IANAL but do want to point out that there is a legal difference between an "admission" and a "confession."
An admission merely acknowledges the truth about a statement(s).
Where a confession is an acknowledgment of guilt or involvement in a crime.
https://thelegalschool.in/blog/difference-between-admission-and-confession
1. With all due respect to “thelegalschool.in”, that is not a legal distinction in the U.S. (it may be in India).
2. That’s not the sense in which Prof. Cassell is using “admission”.
Prof.
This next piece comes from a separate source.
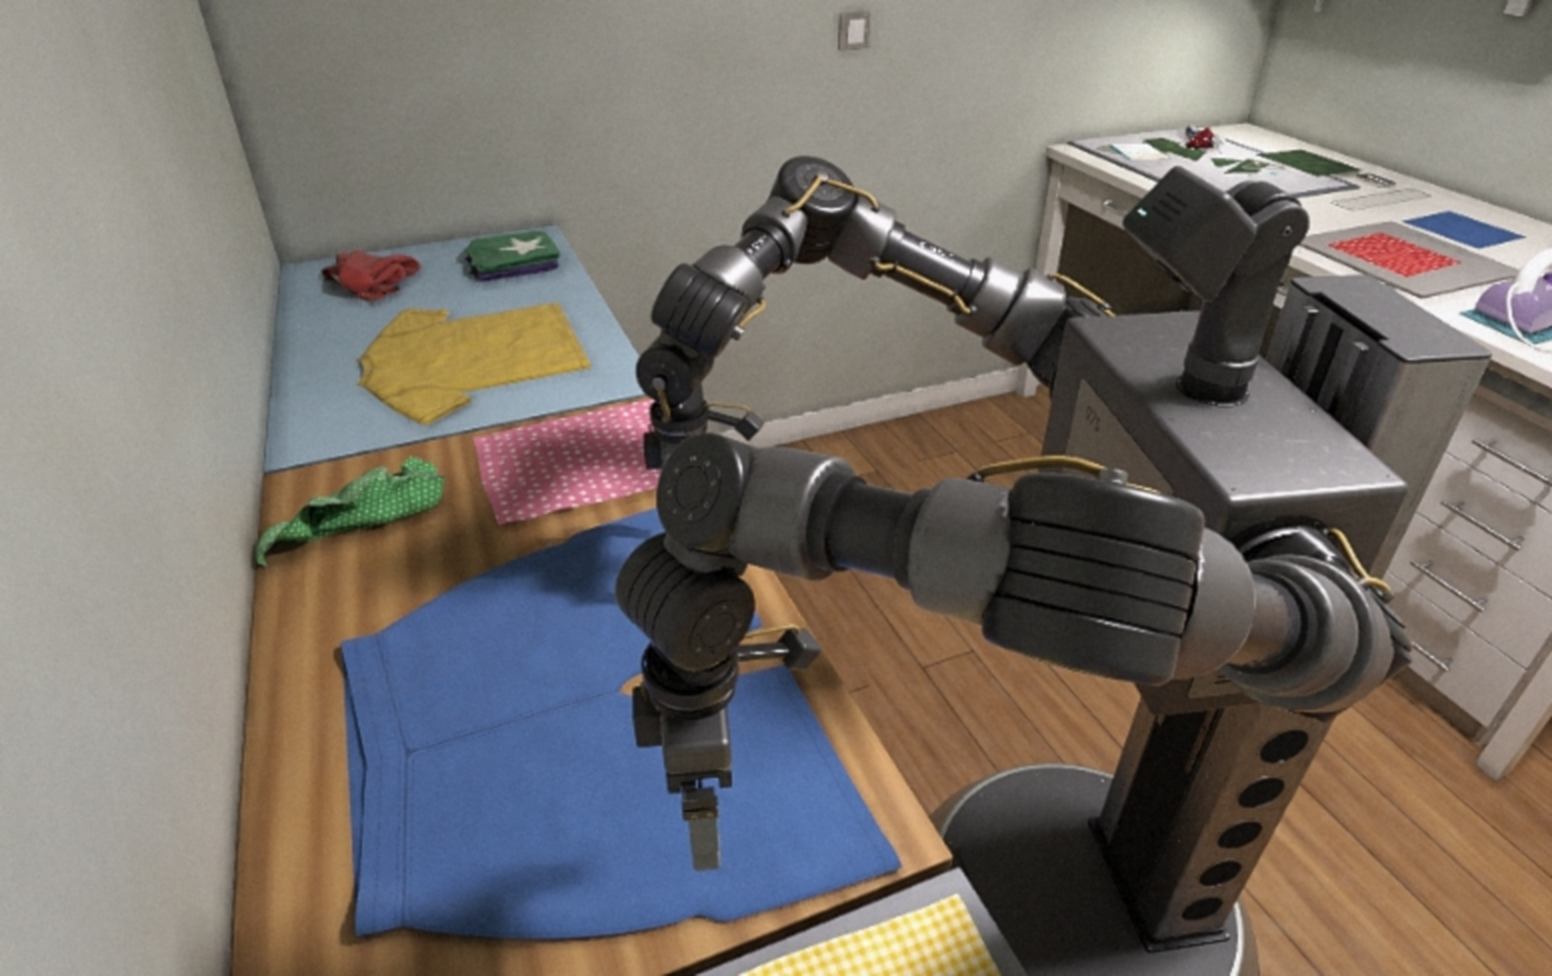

Cassell,
It seems to me that you’re skipping over some important parts of the holding of Gallegos (which refused to apply the judicial admissions doctrine), particularly this part:
Do you have any examples of the doctrine being applied in comparable circumstances at trial against a criminal defendant?
The Boeing stockholders did not admit to anything. It is wrong to punish the stockholders in this way.
Yes, there were accidents, some poor engineering decisions, and some poor legal decision. Boeing stock has already been punished for it. That is how capitalism works. This is just a story of greedy lawyers fleecing innocent people for millions of dollars.
Only Schlafly could be dumb enough to make me sympathetic to Cassell's position.
1. The stockholders aren't being punished; the company is. The stockholders benefit when the company makes money and suffer when the company loses money; that's what being an investor is. ("That is how capitalism works.")
2. The allegation is that Boeing committed a crime. Not that there were accidents.
There is no greed here – Cassell is donating his time and the prosecutors are on salary.
Yes, but the whole purpose of the prosecution is to enable civil lawsuits against Boeing.